Год яблони не плодоносили, а потом — снова наливались янтарным медом плоды, гнулись в августе отягощенные ветви, и я восхищался про себя, собирая ведра полновесной ароматной отдачи за доброту. Маленькая забота — и прянула тайная сила дерева, давая мне урок, молчаливый урок человечности…
Прошлое
Прошлое! Как явственно я слышу твой негромкий взыскующий голос…

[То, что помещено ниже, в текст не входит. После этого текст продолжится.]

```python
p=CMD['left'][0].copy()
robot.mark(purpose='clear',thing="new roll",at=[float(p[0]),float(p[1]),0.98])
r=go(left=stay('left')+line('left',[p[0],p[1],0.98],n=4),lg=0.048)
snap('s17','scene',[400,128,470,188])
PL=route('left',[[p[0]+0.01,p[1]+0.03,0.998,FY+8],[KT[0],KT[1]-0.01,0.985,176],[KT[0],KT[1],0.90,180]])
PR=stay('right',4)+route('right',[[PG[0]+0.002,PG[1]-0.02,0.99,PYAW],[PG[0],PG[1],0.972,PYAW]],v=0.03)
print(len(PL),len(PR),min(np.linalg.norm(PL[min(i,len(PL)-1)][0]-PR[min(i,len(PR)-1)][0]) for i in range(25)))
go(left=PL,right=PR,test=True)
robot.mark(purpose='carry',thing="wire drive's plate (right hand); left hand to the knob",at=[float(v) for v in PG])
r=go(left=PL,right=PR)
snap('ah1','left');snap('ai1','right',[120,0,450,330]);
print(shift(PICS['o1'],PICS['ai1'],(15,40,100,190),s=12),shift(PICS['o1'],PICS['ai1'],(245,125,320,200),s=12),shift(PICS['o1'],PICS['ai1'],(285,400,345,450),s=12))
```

В маленьком городке Уфалее, на демидовском заводике, что стоит в низинке под намывной плотиной, обследовал я старинный закопченный цех. Двести лет катают в нем один и тот же кровельный стальной лист, неказистый на вид, с подпалинами и маслянистыми пятнами. Я наблюдал, как, затаив дыхание, прокатчик в стальной маске из проволоки, стоя в полуметре от бешено вращающихся валков, ловко хватает клещами раскаленную болванку — «сутунку», так называют ее здесь — и точно, мгновенно заправляет ее в верхнюю клеть. Секунда-другая — и снова быстрое подсекающее движение в такт машине…
Жара, дым в глаза, копоть. Силы хватает на пять минут, и потом человек, запаленно дыша, садится на лавку рядом передохнуть, а на его место в фартуке забытых времен встает другой — почернелый, жилистый, в расстегнутой у ворота чумазой рубахе… «Уральский способ проката, — отворачивая лицо от жара, кричит мне инженер, — таким листом даже английский парламент крыт…»
Стоит на Темзе стрельчатый замок закона. Заседает в нем десятое поколение скептиков и иронистов. И десятое поколение не ржавеет тонкое уральское железо, что покрывает добротное помещение палат лордов.